Download the article from SSRN at the link.

March 14, 2017

A New Book By Jeffrey Lipshaw: Beyond Legal Reasoning: A Critique of Pure Lawyering @Suffolk_Law @routledgebooks

Jeffrey Lipshaw, Suffolk University Law School, has published Beyond Legal Reasoning: A Critique of Pure Lawyering (Routledge, 2017). Here, from the publisher's website, is a description of the book's contents.
The concept of learning to ‘think like a lawyer’ is one of the cornerstones of legal education in the United States and beyond. In this book, Jeffrey Lipshaw provides a critique of the traditional views of ‘thinking like a lawyer’ or ‘pure lawyering’ aimed at lawyers, law professors, and students who want to understand lawyering beyond the traditional warrior metaphor. Drawing on his extensive experience at the intersection of real world law and business issues, Professor Lipshaw presents a sophisticated philosophical argument that the "pure lawyering" of traditional legal education is agnostic to either truth or moral value of outcomes. He demonstrates pure lawyering’s potential both for illusions of certainty and cynical instrumentalism, and the consequences of both when lawyers are called on as dealmakers, policymakers, and counsellors. This book offers an avenue for getting beyond (or unlearning) merely how to think like a lawyer. It combines legal theory, philosophy of knowledge, and doctrine with an appreciation of real-life judgment calls that multi-disciplinary lawyers are called upon to make. The book will be of great interest to scholars of legal education, legal language and reasoning as well as professors who teach both doctrine and thinking and writing skills in the first year law school curriculum; and for anyone who is interested in seeking a perspective on ‘thinking like a lawyer’ beyond the litigation arena.



November 14, 2016

John Forrester's Thinking In Cases (Wiley, 2016)

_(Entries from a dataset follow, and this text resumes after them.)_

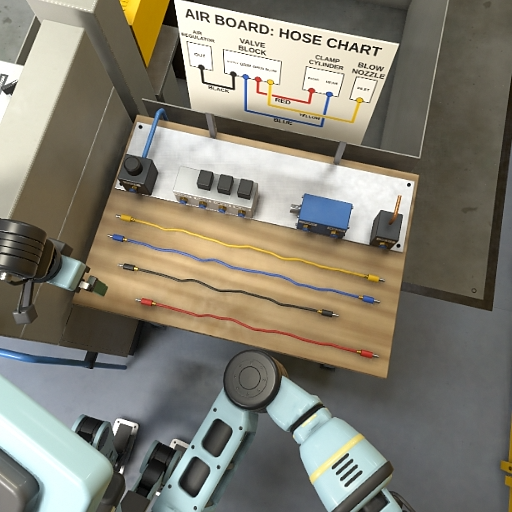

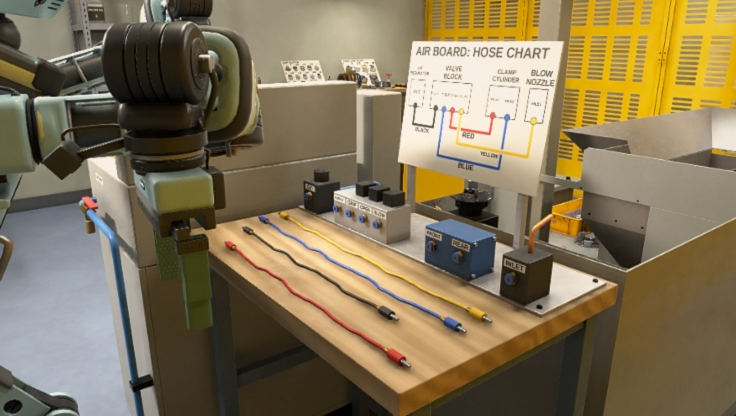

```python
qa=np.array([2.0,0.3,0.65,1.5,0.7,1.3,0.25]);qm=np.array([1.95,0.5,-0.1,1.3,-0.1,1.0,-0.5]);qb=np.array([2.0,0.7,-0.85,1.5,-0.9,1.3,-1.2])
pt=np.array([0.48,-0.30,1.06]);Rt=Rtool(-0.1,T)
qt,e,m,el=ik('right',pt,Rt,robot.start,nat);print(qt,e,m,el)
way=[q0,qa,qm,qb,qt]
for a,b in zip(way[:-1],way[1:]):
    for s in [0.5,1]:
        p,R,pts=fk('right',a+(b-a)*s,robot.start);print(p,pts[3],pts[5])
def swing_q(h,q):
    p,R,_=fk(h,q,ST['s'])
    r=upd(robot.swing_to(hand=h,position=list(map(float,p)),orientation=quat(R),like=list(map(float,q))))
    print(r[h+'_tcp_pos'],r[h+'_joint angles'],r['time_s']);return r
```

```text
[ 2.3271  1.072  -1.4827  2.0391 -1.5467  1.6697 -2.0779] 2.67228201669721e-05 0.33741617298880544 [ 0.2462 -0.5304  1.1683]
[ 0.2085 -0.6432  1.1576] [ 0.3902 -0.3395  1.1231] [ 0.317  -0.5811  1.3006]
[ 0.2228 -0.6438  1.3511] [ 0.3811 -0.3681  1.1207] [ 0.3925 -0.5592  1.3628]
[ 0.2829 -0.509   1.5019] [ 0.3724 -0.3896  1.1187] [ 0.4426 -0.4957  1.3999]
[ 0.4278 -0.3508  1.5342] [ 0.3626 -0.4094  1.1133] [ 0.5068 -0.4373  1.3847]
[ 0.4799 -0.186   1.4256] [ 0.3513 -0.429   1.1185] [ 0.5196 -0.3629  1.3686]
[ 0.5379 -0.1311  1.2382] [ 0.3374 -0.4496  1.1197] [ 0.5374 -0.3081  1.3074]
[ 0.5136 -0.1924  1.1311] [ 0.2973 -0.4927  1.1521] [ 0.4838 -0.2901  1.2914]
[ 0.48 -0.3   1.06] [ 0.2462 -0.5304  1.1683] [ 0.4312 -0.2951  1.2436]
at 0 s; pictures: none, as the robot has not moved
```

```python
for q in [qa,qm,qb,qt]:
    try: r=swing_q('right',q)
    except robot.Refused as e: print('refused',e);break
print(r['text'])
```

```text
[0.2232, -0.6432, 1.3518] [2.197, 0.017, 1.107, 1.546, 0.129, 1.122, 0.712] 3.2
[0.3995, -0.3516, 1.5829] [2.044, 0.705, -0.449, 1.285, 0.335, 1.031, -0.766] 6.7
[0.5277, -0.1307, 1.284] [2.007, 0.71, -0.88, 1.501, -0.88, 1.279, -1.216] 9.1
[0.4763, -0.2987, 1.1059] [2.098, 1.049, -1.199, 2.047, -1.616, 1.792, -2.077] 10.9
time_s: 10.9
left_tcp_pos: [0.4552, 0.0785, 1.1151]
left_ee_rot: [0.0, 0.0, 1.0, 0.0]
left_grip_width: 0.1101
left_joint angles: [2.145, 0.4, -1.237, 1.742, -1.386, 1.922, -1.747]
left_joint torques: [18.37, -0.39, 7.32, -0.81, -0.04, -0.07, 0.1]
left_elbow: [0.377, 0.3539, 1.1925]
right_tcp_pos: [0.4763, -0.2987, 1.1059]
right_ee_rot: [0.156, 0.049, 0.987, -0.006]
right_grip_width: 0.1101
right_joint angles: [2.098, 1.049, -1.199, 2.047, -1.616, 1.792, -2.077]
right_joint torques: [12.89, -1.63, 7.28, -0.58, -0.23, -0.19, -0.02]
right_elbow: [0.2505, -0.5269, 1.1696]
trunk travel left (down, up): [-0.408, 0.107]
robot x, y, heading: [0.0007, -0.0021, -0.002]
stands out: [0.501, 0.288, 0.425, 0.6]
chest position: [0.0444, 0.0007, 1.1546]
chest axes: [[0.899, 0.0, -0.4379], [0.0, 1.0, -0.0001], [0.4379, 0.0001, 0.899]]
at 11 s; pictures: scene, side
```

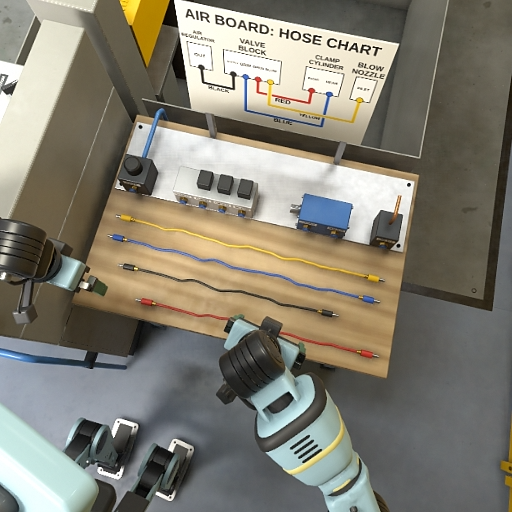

The late John Forrester, Professor of History and Philosophy of Science, University of Cambridge, published Thinking in Cases (Wiley, 2016). Here is a description of the book's contents from the publisher's website.
What exactly is involved in using particular case histories to think systematically about social, psychological and historical processes? Can one move from a textured particularity, like that in Freud s famous cases, to a level of reliable generality? In this book, Forrester teases out the meanings of the psychoanalytic case, how to characterize it and account for it as a particular kind of writing. In so doing, he moves from psychoanalysis to the law and medicine, to philosophy and the constituents of science. Freud and Foucault jostle here with Thomas Kuhn, Ian Hacking and Robert Stoller, and Einstein and Freud s connection emerges as a case study of two icons in the general category of the Jewish Intellectual. While Forrester was particularly concerned with analysing the style of reasoning that was dominant in psychoanalysis and related disciplines, his path-breaking account of thinking in cases will be of great interest to scholars, students and professionals across a wide range of disciplines, from history, law and the social sciences to medicine, clinical practice and the therapies of the world.